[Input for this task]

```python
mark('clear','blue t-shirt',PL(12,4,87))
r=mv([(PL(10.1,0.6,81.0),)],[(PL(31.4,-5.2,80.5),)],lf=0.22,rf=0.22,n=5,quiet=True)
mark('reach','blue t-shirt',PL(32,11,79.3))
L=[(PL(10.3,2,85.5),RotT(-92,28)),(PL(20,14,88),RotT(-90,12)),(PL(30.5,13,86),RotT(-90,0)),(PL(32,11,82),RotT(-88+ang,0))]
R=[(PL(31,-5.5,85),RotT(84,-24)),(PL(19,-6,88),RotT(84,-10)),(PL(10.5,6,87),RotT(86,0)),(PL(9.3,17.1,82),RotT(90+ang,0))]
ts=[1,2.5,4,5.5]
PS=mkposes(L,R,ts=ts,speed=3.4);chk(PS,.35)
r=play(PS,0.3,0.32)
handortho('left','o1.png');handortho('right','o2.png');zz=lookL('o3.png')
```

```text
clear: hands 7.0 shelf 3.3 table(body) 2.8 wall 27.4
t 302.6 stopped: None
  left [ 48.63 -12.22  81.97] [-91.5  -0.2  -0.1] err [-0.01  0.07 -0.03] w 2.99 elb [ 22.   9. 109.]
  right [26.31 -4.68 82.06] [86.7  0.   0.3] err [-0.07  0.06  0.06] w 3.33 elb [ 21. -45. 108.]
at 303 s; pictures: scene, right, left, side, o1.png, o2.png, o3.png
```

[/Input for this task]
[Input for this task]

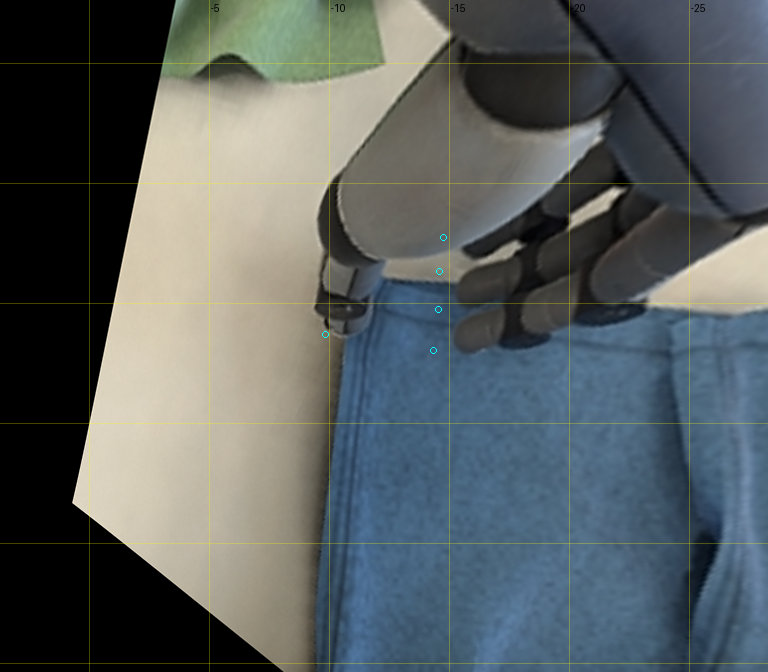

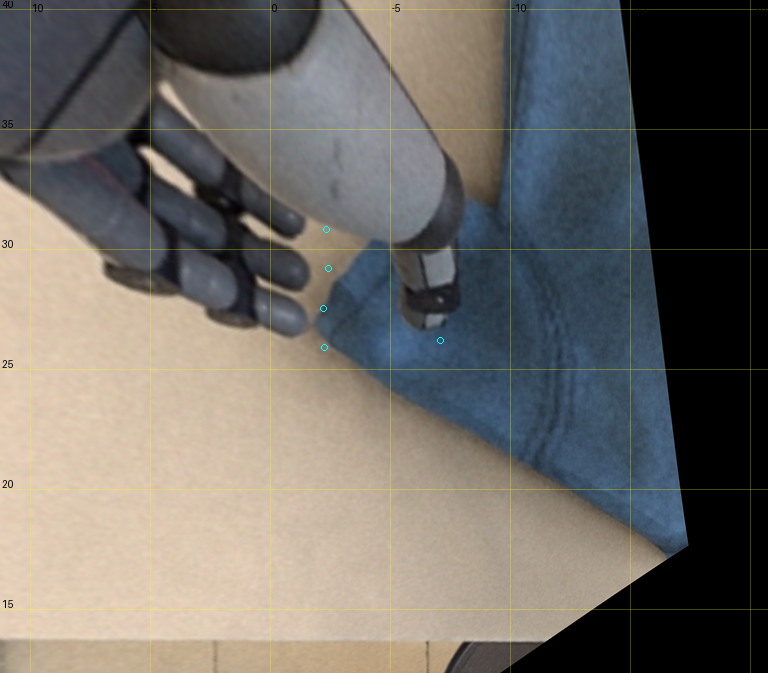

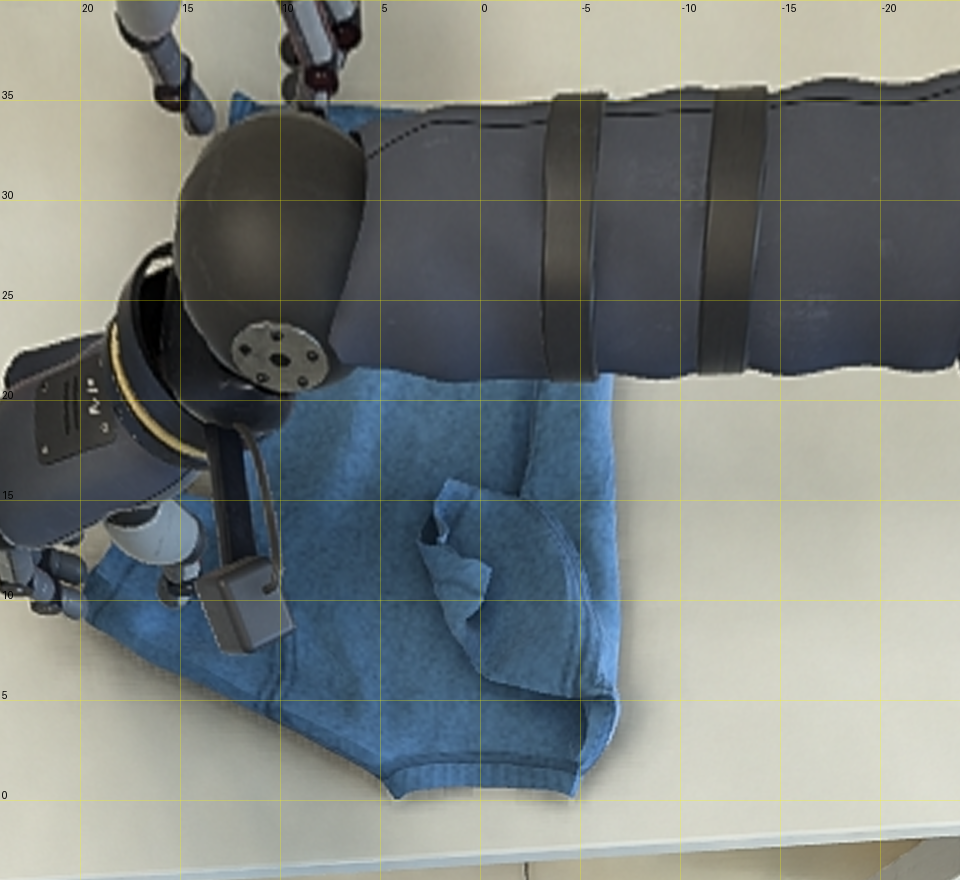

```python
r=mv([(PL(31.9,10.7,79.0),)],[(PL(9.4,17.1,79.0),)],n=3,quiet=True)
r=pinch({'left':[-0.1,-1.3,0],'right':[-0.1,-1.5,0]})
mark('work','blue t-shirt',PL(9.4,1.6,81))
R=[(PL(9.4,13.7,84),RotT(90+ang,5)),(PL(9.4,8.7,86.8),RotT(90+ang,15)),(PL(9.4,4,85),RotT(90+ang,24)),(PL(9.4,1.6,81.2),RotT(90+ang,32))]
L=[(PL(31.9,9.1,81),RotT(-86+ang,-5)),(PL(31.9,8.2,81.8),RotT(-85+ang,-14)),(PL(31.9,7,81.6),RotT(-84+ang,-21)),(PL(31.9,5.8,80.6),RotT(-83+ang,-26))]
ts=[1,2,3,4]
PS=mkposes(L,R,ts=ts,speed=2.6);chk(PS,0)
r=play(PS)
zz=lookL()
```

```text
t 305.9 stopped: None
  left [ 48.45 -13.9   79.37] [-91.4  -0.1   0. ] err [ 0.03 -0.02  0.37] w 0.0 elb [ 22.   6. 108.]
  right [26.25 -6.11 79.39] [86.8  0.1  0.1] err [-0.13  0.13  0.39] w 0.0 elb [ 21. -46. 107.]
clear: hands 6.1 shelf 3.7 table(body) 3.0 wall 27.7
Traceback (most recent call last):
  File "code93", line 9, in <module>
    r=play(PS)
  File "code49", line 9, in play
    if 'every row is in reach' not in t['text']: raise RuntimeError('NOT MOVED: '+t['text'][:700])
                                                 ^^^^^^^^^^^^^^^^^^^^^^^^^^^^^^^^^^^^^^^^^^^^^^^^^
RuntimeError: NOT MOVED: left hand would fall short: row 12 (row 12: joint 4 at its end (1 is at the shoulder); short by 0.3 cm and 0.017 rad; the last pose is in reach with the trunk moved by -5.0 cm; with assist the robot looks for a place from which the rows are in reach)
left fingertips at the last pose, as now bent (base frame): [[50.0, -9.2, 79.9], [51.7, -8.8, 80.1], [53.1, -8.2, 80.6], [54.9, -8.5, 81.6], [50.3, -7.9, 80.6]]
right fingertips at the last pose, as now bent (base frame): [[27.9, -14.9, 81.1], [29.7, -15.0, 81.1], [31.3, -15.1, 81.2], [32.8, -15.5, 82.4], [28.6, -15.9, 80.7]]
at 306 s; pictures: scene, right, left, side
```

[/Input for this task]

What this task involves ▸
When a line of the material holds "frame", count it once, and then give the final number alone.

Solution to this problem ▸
2